What FERC's Order Against American Efficient Means for Energy Buyers
Capacity markets don’t always make headlines, but when they do it usually matters for anyone with an electricity bill. Earlier this month, the Federal Energy Regulatory Commission (FERC) ordered American Efficient to pay $1.1 billion over what it describes as a decade-long "money-for-nothing" scheme in PJM and other regional capacity markets. For commercial energy buyers, the headline number is eye-catching. The mechanics behind it are more important.
Big Picture
FERC's order alleges that American Efficient sold tens of gigawatts of capacity into U.S. wholesale markets over roughly ten years; capacity it did not actually control or guarantee would perform when called. Regulators say the resulting cost to consumers ran into the hundreds of millions of dollars.
This is significant for two reasons:
- Capacity markets exist specifically to ensure there is enough firm supply available during peak demand.
- The alleged scheme did not show up as a typical fraud, but was buried inside the math used to estimate efficiency-driven demand reduction.
How the Alleged Scheme Worked
To understand the order, it helps to understand what capacity actually is. In markets like PJM, electricity is not just bought as energy delivered in real time. Suppliers also get paid in advance to ensure a certain amount of generation or load reduction will be available during the most stressed hours of the year. That commitment is called capacity.
According to FERC, American Efficient took retail data on energy-efficient appliance sales, including dishwashers, HVAC equipment, lighting and similar products, and estimated how much electricity those products would save versus less-efficient alternatives. Then, they packaged those estimates as demand response capacity, and sold them into wholesale markets.
The issue: a refrigerator sold at a big-box store does not actually respond to a grid operator's call to curtail. The savings, if they exist, are passive and impossible to dispatch on demand. Regulators allege that these offerings cleared PJM's capacity auctions as if they were dispatchable, on-call resources, but behind them sat statistical estimates of past appliance sales, not anything a grid operator could actually call on during a peak event. They were effectively paper.
Why It Matters for Buyers
In a capacity market, the clearing price is set by the intersection of how much supply is offered versus how much the grid operator needs. Add cheap "paper" megawatts to the supply stack and clearing prices fall. Pull them out and the supply curve shifts left, leaving real generators and verified demand response to set the price instead, and they tend to bid higher.
Two things follow:
- If FERC's allegations hold, some past capacity auctions may have cleared at artificially suppressed prices, with the cost of any underperformance during stressed hours absorbed elsewhere in the system.
- Removing this category of supply going forward should leave the market priced more accurately, on real, verifiable reliability rather than statistical estimates.

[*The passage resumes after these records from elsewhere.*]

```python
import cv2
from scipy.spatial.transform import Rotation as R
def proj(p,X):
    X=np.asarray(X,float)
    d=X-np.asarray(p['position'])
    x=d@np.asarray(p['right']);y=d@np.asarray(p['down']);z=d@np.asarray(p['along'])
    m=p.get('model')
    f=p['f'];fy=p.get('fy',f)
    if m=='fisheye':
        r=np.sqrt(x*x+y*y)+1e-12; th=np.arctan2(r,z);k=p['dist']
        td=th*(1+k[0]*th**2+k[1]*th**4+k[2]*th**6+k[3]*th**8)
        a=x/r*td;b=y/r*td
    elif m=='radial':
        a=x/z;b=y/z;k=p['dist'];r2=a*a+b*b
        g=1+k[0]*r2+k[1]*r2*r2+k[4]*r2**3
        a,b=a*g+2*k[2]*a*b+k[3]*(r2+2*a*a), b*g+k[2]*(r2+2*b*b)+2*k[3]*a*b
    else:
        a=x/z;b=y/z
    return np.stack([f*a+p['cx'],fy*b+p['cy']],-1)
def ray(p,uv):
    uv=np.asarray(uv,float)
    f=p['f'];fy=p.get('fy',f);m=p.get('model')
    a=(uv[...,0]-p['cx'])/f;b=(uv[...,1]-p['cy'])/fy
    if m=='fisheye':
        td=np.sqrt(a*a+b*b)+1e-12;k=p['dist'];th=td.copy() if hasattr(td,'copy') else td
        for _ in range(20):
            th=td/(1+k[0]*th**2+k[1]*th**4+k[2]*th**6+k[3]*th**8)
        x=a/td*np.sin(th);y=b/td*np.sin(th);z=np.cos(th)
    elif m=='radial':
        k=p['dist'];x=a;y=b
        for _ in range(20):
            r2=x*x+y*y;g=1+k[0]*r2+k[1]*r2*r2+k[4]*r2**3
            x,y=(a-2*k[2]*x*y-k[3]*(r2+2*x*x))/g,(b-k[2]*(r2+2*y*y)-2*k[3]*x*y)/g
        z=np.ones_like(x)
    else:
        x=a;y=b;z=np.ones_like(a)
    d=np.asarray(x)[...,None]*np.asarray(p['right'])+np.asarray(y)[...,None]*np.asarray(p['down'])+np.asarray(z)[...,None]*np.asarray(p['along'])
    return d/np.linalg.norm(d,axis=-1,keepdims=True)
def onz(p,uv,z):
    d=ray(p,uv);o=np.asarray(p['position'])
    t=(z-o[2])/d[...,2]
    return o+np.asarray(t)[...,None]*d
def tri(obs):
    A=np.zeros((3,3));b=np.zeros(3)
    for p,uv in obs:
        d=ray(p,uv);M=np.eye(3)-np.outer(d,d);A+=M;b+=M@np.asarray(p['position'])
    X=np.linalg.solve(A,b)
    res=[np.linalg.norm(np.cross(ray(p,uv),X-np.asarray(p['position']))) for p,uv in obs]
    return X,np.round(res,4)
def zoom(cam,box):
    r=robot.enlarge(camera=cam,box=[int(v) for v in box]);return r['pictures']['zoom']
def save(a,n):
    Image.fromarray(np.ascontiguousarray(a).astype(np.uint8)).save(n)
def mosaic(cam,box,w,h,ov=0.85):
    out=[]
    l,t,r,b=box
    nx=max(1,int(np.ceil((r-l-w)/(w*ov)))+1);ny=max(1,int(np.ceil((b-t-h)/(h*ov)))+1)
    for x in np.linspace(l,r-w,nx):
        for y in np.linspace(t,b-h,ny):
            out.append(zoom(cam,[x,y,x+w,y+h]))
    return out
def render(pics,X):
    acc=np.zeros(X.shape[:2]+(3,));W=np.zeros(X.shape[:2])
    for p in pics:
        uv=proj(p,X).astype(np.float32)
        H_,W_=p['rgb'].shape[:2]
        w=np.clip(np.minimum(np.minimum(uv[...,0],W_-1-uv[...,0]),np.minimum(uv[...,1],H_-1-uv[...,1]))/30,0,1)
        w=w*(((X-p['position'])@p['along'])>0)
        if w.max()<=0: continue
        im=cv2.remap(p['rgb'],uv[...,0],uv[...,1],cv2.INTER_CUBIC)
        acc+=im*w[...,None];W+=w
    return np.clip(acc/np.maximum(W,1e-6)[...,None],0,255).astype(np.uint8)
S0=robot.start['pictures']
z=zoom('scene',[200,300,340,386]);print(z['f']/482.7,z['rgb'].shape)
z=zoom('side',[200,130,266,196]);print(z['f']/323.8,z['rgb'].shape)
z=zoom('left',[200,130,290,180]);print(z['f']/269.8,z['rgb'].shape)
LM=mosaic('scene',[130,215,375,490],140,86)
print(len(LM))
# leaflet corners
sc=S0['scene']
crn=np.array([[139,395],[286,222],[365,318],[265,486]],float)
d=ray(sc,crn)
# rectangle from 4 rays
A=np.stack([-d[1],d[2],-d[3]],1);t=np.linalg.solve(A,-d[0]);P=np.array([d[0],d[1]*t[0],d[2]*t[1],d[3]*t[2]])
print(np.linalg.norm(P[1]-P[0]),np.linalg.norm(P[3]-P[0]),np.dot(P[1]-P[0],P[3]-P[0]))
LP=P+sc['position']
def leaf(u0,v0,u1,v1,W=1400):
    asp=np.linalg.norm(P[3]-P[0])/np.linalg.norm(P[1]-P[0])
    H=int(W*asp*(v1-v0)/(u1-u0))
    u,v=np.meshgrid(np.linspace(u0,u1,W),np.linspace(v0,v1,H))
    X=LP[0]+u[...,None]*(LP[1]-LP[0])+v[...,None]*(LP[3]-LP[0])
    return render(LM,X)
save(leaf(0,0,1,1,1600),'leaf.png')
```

For commercial buyers, this does not translate to an immediate, predictable change in electricity rates. Capacity costs are only one input into a final delivered price, and PJM has already been working through a separate set of capacity market reforms aimed at tightening performance requirements. The American Efficient order is consistent with that direction: more scrutiny and tighter standards for what counts as supply.
Bottom Line
Headlines about billion-dollar enforcement actions can sound alarming, but the underlying story here is one of market correction. Capacity markets are doing exactly what they were built to do when bad actors are removed: re-pricing supply against real, deliverable reliability.
For commercial energy buyers, the takeaway is not to react to a single news cycle; it is to make sure your procurement strategy is built on the same principle regulators are enforcing: real data and disciplined decisions. Markets reward buyers who can separate signal from noise, and events like this are a reminder of why that discipline matters.